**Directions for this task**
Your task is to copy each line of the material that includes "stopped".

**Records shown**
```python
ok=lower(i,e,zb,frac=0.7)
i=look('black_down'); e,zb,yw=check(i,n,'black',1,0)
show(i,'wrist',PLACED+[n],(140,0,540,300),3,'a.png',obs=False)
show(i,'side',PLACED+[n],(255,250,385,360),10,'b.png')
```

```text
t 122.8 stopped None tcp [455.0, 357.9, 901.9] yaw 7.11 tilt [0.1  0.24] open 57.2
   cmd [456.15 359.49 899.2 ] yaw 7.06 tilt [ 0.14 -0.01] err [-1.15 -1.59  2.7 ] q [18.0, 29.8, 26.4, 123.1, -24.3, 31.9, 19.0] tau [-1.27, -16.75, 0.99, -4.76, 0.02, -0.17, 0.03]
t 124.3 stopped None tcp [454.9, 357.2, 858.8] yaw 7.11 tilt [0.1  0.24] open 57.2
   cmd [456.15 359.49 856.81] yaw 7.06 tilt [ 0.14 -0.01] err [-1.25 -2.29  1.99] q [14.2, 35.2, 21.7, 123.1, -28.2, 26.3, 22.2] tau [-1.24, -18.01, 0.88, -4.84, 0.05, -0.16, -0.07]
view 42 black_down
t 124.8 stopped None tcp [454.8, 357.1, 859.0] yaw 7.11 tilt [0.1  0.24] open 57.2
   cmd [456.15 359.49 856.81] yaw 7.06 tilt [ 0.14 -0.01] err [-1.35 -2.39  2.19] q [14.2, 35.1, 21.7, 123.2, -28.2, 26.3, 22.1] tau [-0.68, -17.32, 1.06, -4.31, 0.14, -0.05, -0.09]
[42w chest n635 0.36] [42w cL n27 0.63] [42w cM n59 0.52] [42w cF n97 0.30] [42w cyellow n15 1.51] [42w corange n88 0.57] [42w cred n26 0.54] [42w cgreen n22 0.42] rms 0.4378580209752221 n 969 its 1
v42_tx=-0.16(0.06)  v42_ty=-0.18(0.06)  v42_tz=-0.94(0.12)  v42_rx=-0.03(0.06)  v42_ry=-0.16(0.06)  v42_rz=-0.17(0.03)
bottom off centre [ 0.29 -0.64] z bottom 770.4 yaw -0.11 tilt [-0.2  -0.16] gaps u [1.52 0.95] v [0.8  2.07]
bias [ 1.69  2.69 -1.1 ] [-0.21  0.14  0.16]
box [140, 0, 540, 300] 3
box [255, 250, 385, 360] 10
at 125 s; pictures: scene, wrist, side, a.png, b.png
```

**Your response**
t 122.8 stopped None tcp [455.0, 357.9, 901.9] yaw 7.11 tilt [0.1  0.24] open 57.2
t 124.3 stopped None tcp [454.9, 357.2, 858.8] yaw 7.11 tilt [0.1  0.24] open 57.2
t 124.8 stopped None tcp [454.8, 357.1, 859.0] yaw 7.11 tilt [0.1  0.24] open 57.2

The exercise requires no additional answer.